Focus on Police Competence
" We're making sure he's not hung out to dry. That's what tends to happen. Greg O'Connor
Former international test cricketer detective constable Trevor Franklin has hired a lawyer to help fight for his career in the police.
"At the moment, not all of the relevant information about this case is in the public arena. People need to withhold judgement until all the facts are known," said lawyer Richard Earwaker.
Franklin employed Earwaker after it was revealed last week he was in charge of the case in which three teenage girls were found to have been wrongly jailed.
Earwaker said Franklin was co-operating fully with an investigation into the police handling of the case.
A friend also said Franklin "categorically denies any criminal conduct".
The Police Association is also standing by Franklin. "We're making sure he's not hung out to dry. That's what tends to happen . . . Everyone looks for someone to blame," said association president Greg O'Connor. "We're looking after Trevor and making sure our people are fairly treated."
O'Connor said the public should remember the climate in which Auckland police were working: there were staff shortages which resulted in staff being left alone.
"People can be too early to blame an individual and ignore underlying problems," said O'Connor who urged people to wait until investigations were complete so they knew the full story.
Last week the Court of Appeal in Auckland quashed the joint conviction for aggravated robbery of McCushla (Krishla) Priscilla Fuataha, 16, Teangarua (Lucy) Akatere and Tania Mayze Vini, both 17.
Police commissioner Rob Robinson has apologised to the girls who spent seven months in Mt Eden Women's Prison.
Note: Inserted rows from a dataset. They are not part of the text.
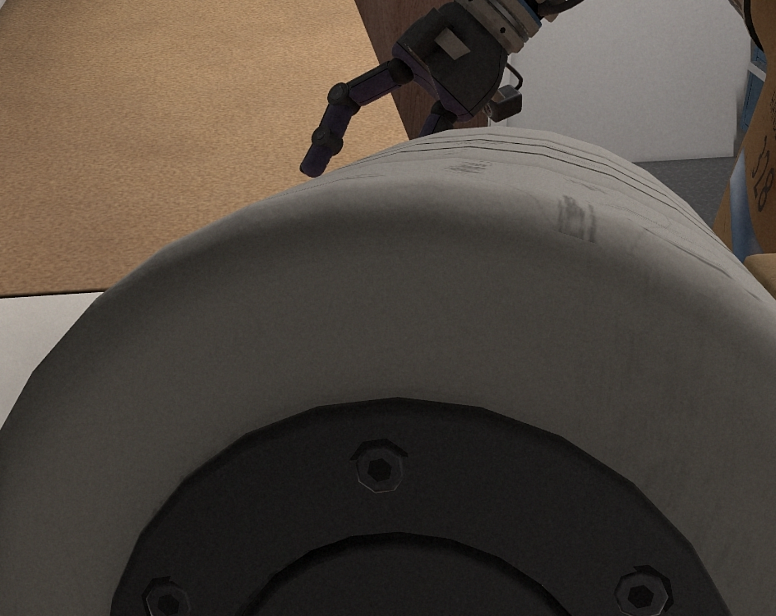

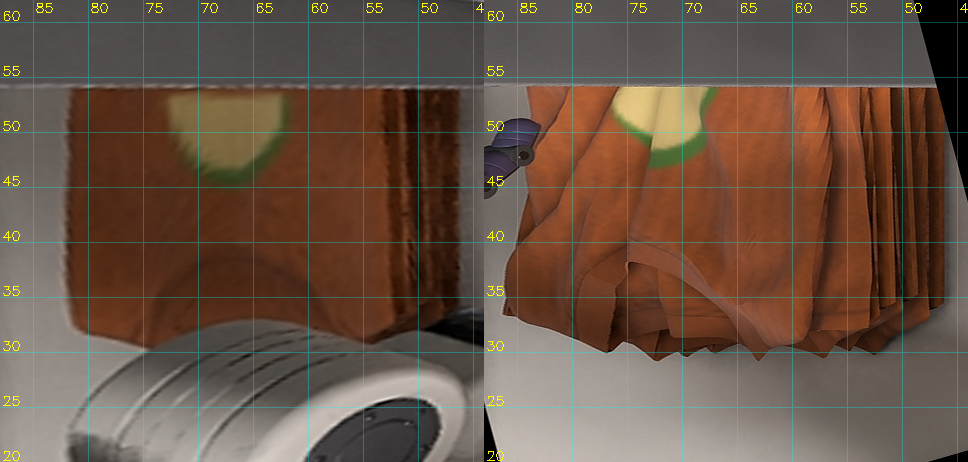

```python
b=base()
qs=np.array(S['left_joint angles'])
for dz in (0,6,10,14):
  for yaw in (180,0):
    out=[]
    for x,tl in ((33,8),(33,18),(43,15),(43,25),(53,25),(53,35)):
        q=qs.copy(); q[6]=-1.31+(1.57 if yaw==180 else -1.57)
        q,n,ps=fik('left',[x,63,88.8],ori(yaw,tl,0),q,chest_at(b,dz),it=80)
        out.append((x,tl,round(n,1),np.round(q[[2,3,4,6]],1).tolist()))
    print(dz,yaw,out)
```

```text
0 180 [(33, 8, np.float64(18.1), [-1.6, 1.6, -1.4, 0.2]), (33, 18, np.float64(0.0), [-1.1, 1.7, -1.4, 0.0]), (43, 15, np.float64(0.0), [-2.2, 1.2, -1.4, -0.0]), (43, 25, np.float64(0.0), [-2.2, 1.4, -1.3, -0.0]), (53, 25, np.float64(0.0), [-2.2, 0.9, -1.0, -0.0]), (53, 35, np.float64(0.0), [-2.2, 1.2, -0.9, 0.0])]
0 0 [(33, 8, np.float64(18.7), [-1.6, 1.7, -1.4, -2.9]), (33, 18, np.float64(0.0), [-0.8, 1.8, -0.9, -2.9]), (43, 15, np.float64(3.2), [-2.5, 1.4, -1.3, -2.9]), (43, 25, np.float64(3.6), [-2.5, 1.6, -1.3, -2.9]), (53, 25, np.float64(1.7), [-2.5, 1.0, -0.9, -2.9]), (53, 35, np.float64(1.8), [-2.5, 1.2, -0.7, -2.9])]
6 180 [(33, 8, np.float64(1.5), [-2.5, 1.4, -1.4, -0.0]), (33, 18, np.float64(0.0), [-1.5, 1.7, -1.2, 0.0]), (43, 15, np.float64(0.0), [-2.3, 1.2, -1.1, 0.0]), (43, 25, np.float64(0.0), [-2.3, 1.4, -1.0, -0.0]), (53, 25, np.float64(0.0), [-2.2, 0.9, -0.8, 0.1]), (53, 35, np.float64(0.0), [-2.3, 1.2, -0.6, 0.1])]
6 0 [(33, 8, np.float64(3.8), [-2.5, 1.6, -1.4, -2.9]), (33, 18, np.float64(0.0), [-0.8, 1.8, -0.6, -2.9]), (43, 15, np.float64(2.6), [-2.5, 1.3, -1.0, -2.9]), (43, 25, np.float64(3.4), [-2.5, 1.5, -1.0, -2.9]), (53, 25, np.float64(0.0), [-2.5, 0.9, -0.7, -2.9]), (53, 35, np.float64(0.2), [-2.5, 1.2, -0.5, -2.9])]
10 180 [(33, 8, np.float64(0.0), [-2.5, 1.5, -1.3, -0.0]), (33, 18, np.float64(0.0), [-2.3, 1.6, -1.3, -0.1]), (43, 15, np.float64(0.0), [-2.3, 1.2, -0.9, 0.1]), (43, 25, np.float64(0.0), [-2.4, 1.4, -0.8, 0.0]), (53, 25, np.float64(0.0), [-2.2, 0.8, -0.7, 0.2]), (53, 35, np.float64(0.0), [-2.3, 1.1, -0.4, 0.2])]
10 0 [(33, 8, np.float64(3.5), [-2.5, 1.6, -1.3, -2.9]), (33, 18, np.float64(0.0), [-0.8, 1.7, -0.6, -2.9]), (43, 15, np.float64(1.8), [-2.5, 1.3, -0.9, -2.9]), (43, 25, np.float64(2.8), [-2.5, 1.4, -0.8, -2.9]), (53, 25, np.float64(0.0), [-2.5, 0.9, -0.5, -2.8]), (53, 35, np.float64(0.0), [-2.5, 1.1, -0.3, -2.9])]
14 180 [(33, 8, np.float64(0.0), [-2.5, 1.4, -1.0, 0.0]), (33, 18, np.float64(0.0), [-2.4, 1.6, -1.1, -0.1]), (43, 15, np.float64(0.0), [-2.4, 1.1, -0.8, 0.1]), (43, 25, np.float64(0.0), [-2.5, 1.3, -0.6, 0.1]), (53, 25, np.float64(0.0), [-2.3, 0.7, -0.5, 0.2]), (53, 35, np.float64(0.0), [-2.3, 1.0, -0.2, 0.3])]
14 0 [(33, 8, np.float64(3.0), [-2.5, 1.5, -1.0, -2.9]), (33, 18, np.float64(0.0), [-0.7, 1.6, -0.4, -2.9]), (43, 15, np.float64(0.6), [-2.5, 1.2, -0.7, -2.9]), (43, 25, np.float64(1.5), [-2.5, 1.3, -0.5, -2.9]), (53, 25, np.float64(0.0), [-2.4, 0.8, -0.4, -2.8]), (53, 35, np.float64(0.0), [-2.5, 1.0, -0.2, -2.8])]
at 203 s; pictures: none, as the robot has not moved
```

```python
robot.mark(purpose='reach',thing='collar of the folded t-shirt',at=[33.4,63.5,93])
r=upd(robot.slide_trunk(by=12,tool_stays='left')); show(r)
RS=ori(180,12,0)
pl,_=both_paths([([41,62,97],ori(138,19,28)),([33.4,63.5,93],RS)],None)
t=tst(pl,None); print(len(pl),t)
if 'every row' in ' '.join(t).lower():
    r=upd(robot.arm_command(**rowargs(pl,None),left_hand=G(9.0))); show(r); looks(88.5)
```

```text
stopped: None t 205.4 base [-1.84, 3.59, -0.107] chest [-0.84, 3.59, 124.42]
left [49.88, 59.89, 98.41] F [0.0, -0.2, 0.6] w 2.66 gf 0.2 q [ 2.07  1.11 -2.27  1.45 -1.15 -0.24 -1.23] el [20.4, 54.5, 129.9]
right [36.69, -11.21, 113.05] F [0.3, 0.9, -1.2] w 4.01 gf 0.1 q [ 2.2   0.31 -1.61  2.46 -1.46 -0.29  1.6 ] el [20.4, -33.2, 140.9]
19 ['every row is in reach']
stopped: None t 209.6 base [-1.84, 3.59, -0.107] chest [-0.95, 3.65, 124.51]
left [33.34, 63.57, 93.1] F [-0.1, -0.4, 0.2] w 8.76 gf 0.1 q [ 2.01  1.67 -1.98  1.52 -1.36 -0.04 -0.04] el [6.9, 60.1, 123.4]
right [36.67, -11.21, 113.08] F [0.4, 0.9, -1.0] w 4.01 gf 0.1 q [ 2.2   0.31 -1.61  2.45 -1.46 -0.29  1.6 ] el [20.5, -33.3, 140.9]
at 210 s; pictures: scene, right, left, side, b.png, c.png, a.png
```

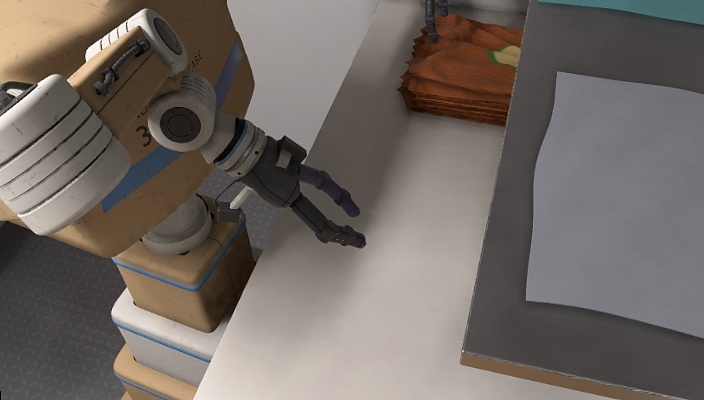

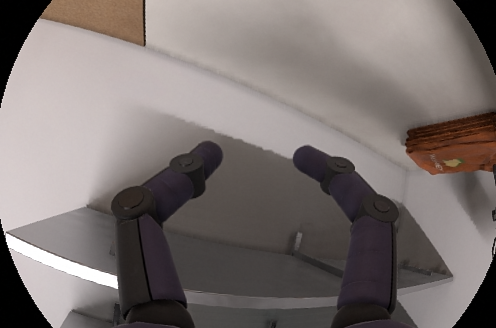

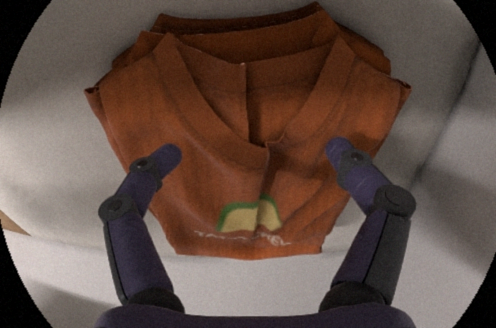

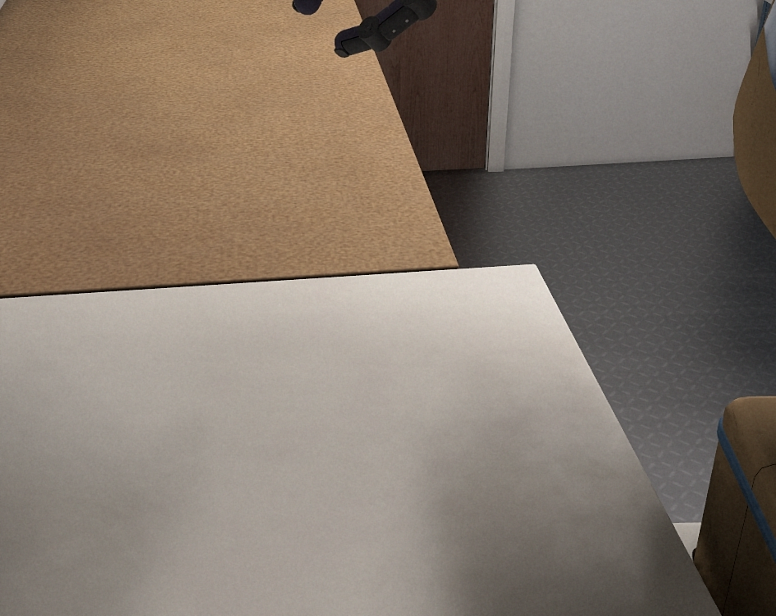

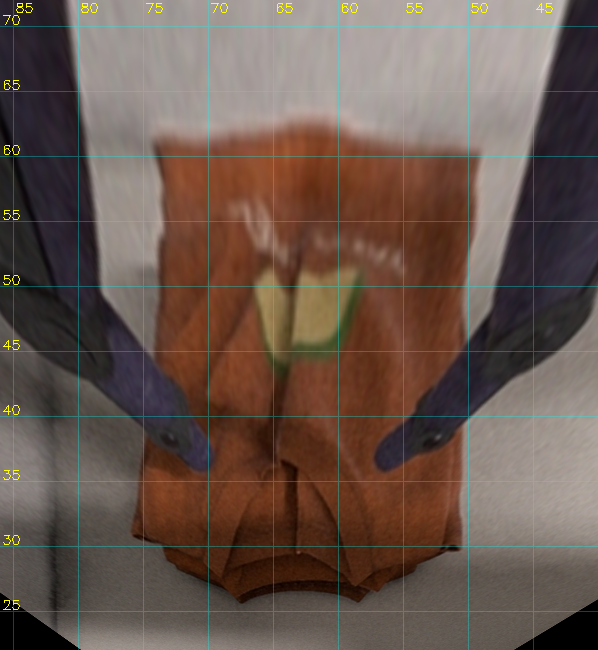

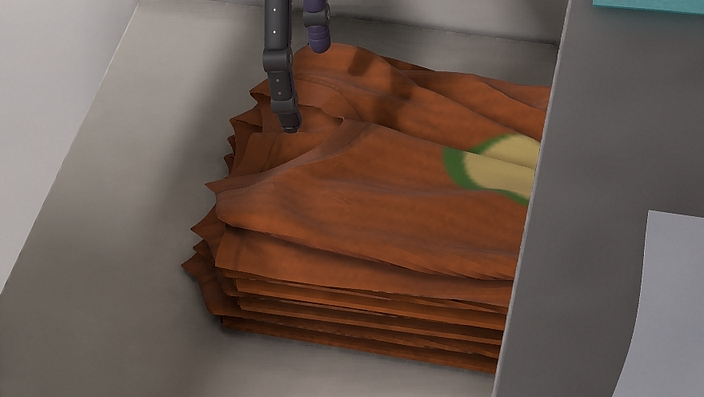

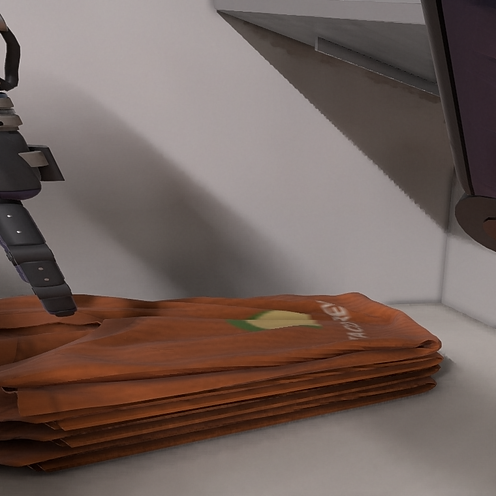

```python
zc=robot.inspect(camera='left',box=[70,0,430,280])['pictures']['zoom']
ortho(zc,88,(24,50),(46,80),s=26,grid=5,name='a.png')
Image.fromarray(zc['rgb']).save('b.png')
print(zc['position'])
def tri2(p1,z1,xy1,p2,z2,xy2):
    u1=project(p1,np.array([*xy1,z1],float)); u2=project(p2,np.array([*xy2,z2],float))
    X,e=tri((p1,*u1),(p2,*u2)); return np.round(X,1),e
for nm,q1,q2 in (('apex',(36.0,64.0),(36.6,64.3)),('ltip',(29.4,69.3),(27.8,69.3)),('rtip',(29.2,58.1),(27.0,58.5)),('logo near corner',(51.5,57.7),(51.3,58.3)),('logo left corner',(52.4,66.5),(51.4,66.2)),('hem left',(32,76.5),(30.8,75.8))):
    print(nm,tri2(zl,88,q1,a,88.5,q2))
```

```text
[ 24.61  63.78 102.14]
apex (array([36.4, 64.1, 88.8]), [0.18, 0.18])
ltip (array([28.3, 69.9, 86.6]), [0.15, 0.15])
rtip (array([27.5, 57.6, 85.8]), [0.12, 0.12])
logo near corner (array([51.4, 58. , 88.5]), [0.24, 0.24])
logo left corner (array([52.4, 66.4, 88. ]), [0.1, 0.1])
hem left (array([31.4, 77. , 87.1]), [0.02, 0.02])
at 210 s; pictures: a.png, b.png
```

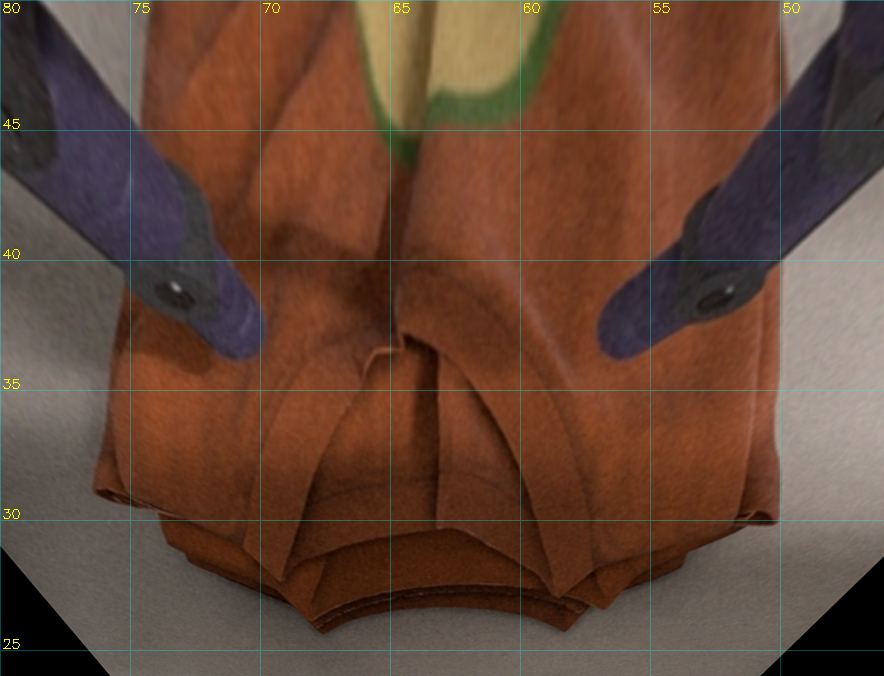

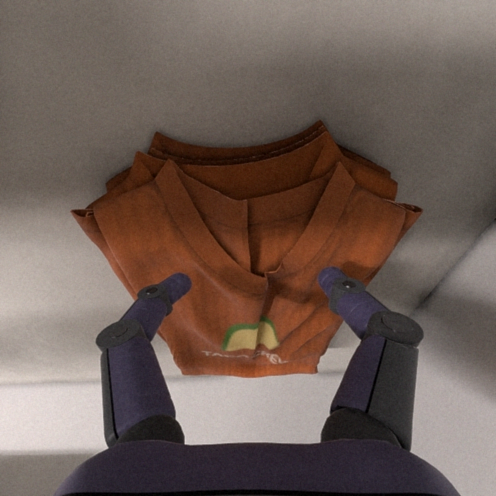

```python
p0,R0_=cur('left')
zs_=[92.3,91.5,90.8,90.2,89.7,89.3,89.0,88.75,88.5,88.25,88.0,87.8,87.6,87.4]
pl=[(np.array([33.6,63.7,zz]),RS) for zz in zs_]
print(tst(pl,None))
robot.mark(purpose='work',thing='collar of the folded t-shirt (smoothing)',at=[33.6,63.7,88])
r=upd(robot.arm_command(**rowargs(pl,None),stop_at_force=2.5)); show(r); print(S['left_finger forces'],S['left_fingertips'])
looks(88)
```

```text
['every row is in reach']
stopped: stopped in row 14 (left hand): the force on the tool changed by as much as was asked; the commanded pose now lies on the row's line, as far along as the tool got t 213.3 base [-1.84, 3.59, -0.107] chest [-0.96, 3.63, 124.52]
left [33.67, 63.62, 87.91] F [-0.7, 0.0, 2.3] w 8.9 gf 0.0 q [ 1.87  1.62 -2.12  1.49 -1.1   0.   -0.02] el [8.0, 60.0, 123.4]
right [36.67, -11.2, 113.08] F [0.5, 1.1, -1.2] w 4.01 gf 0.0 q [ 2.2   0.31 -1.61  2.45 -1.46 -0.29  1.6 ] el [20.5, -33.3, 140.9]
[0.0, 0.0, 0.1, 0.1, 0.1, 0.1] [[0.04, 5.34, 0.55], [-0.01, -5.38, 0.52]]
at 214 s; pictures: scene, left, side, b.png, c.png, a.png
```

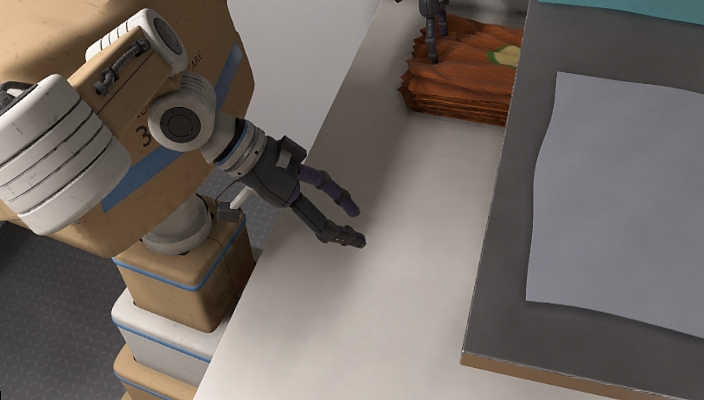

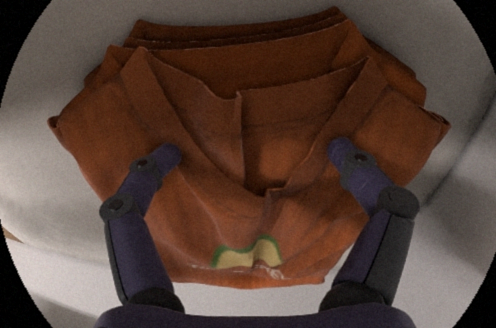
The court was told that after the girls' trial, the crown's principle witness, 13, retracted her evidence when interviewed by private investigator and former police superintendent Bryan Rowe. She had claimed she and the three girls attacked a 16-year-old schoolgirl in Mt Roskill, Auckland, in 1999.
The victim was thumped, kicked, her head banged against a tree stump, she was cut with scissors and robbed of $10.
Rowe has said he has uncovered a series of oversights by the police that bordered on criminal offences.
An internal inquiry into the original investigation was under way which included Franklin.
Franklin played cricket for Auckland and New Zealand as an opening batsman.
He played 21 tests for New Zealand from 1983-1990, scoring 828 runs at an average of 23. He scored one test century (101 against England at Lord's, the home of cricket, in London in 1990). He played three one-day internationals for New Zealand, scoring 27 runs at an average of 9.
His career was ended when he was run over by a luggage trolley at Gatwick Airport on the tour of England in 1990. He needed major leg surgery.
Meanwhile, police national manager of internal affairs superintendent Paul Nickalls said any officer found guilty of internal charges could be penalised with a range of options.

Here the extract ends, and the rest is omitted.